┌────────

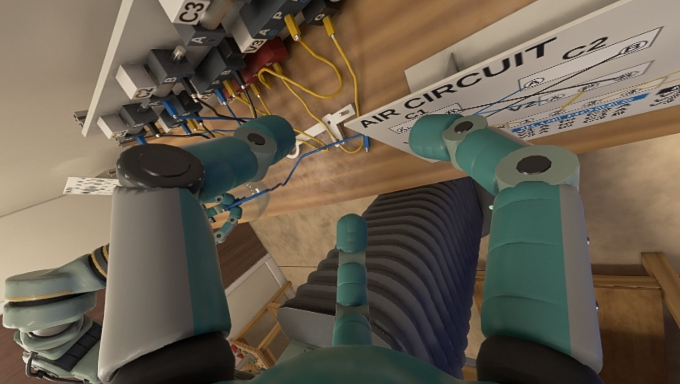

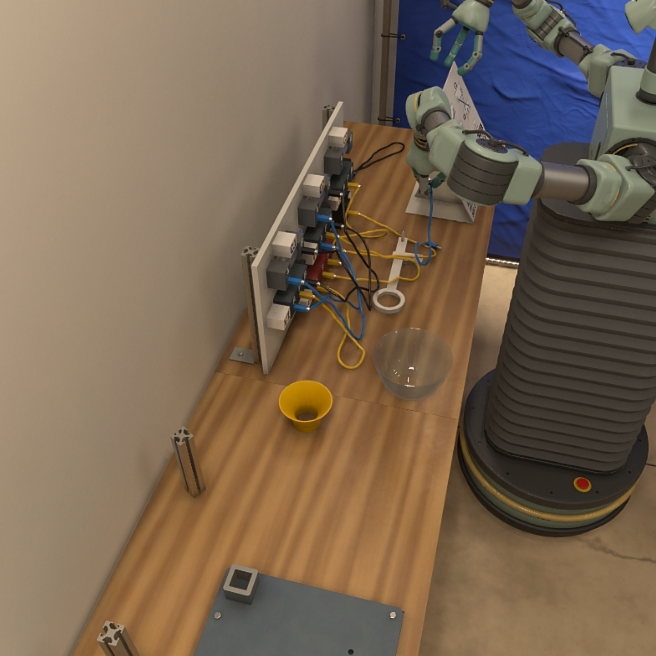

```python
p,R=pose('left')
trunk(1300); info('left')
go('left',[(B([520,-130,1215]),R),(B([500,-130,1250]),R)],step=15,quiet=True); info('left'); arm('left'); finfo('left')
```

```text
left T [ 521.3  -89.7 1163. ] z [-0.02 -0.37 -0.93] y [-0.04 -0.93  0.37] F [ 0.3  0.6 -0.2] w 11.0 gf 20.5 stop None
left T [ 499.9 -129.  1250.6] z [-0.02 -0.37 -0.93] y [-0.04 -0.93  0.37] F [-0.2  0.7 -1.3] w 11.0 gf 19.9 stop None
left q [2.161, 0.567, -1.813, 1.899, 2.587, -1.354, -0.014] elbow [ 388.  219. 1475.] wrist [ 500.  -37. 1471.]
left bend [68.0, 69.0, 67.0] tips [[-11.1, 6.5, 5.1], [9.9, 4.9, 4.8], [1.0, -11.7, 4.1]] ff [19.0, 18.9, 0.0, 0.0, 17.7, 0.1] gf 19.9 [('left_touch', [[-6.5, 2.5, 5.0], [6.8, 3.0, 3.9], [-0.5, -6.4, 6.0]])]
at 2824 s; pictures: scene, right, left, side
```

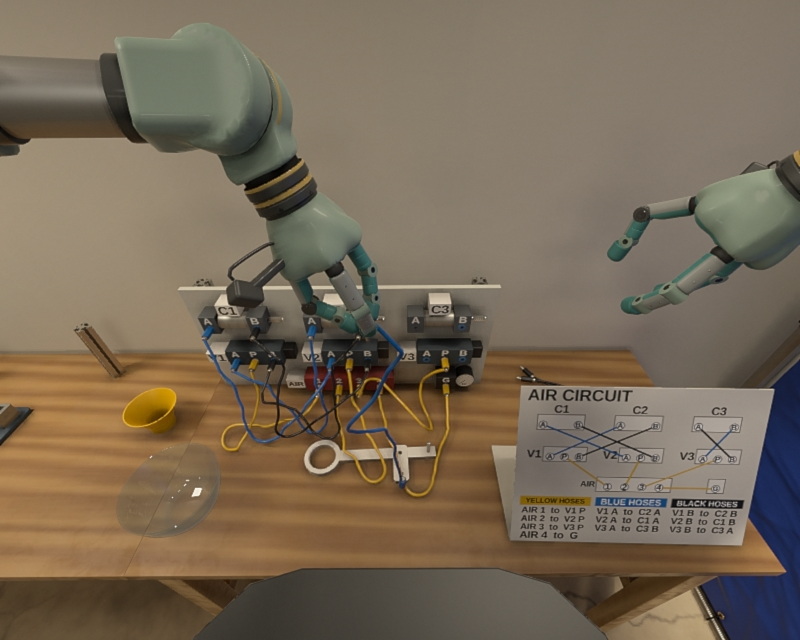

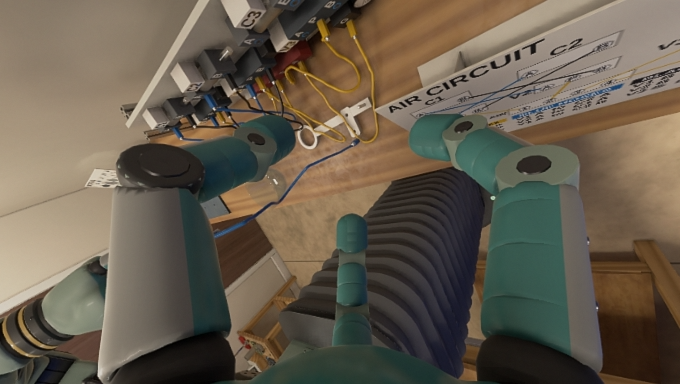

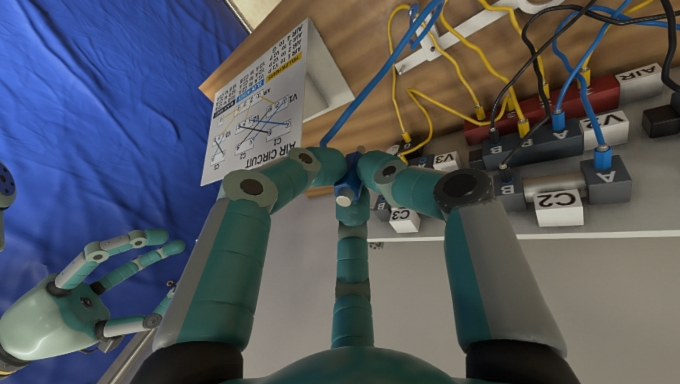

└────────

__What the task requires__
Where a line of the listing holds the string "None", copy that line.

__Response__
left T [ 521.3  -89.7 1163. ] z [-0.02 -0.37 -0.93] y [-0.04 -0.93  0.37] F [ 0.3  0.6 -0.2] w 11.0 gf 20.5 stop None
left T [ 499.9 -129.  1250.6] z [-0.02 -0.37 -0.93] y [-0.04 -0.93  0.37] F [-0.2  0.7 -1.3] w 11.0 gf 19.9 stop None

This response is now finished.